In cooperation with the technical team of the caesar we successfully scaled-up the bandwidth of the electrical actuator system, continuing the previous activity started in year 3 making use of the advanced clean room facility at Chalmers, i.e. the Department of Microtechnology and Nanoscience, as also supported by the EU-project: "MC2Access".
We integrated multilayer metallization (with crossover wires and vias) into our existing fabrication procedures with Si-PDMS electronic-microfluidics. This leads to a significant enhancement of the density of electrode control structures for the parallel control of artificial cells and other complex chemical systems. The previous design of the chip contained 288 single controllable microelectrodes. The changeover to the new multilayer electronic chip design (based on basic FPGA 80 inputs), we have increased the integration density from the previous single layer design from 288 to 5.338 electrodes for the same chip space (2.3 cm2) arranged in approx. 74 blocks containing 72 individual controlled electrodes each.
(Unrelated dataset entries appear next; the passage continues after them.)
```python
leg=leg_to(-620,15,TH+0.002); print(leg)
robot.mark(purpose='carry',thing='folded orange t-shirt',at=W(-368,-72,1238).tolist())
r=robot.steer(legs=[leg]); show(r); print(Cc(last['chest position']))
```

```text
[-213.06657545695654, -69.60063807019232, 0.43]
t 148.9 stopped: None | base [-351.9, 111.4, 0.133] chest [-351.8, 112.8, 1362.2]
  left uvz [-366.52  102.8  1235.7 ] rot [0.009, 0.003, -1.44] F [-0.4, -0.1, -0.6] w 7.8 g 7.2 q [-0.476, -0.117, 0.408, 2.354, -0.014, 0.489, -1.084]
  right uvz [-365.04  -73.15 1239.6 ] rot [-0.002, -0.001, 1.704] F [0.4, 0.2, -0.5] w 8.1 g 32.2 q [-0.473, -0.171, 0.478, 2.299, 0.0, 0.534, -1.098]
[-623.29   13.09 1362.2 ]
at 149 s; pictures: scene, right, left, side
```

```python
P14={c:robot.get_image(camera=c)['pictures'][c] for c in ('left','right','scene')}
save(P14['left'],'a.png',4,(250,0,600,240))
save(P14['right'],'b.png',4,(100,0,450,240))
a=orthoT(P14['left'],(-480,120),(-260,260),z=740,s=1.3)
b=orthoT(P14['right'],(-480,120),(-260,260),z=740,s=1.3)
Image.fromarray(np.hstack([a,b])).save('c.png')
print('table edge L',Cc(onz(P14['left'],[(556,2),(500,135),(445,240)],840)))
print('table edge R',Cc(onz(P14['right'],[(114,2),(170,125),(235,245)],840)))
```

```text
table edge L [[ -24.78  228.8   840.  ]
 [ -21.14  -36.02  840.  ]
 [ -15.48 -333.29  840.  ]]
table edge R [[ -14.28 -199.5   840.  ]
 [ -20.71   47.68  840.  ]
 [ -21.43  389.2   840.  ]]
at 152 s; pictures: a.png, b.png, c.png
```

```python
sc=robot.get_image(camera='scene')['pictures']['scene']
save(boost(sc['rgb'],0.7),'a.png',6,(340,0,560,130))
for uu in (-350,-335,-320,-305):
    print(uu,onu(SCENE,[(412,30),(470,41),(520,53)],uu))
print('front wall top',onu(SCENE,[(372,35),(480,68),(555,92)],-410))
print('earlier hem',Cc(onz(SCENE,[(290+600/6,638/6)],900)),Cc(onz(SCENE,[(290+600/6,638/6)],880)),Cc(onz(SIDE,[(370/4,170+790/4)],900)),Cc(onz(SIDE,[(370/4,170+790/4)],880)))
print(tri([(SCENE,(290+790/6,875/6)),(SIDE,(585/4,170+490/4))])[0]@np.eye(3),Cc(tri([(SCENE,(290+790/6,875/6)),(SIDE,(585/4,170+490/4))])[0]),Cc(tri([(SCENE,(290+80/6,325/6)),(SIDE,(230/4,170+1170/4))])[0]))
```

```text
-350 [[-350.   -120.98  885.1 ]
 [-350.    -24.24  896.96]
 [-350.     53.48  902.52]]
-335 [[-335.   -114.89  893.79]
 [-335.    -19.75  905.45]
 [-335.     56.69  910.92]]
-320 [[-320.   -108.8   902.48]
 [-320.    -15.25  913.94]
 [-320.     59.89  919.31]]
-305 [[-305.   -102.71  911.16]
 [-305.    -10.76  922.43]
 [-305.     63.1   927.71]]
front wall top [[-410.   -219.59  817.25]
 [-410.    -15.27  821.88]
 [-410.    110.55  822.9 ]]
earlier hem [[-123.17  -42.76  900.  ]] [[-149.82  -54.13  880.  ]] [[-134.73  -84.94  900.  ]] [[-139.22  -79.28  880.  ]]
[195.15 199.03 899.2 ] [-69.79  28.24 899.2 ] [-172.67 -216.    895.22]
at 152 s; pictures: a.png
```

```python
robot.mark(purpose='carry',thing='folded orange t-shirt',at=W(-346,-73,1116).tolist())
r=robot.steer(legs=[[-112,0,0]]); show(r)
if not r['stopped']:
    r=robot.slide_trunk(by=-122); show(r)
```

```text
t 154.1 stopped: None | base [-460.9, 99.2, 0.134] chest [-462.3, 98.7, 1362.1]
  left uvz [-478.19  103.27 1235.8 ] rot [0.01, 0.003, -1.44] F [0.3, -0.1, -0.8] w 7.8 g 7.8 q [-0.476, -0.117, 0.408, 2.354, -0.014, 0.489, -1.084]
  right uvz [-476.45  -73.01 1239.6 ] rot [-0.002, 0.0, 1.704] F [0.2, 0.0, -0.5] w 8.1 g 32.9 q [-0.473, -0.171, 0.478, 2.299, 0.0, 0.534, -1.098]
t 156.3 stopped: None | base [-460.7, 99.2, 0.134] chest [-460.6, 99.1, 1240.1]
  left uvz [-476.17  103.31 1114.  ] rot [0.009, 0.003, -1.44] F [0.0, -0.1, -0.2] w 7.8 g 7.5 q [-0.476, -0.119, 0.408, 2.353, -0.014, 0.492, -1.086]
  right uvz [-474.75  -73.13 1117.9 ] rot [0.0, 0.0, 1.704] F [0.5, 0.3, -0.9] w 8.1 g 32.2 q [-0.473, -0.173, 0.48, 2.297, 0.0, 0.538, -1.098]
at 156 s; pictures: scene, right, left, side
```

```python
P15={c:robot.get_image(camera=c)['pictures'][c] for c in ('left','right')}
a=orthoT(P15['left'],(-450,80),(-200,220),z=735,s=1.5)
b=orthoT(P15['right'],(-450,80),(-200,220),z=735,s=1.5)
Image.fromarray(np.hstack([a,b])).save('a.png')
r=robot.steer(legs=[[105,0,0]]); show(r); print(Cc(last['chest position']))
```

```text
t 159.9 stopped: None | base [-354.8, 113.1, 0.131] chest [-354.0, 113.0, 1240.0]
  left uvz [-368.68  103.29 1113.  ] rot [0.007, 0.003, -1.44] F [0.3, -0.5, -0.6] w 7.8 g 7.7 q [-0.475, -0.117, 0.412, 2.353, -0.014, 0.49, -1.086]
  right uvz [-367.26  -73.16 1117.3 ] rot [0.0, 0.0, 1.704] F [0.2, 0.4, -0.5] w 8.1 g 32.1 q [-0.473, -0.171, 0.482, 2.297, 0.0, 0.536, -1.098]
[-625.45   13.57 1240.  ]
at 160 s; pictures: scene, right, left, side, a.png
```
The fabrication process starts with a lithographic step to structure the first conducting layer containing electrodes, wires and the vias for the upper (2nd) electrode layer. The following steps are a passivation layer (SiO2) deposition and a second Ti/Au metallization process (e.g. sputtering, vapour deposition) and an etching procedure to realize the upper electrodes and wires and to complete via connections. After opening the 2nd passivation layer at the electrode and conducting pad areas I/O holes were placed using deep etching of the silicon substrate by Inductively Coupled Plasma (ICP) to allow a reverse side fluidic connection. The final steps are soft-lithography fabrication of PDMS micromoulds, which consist of an array of microfluidic channels as well as bonding the components using oxygen plasma.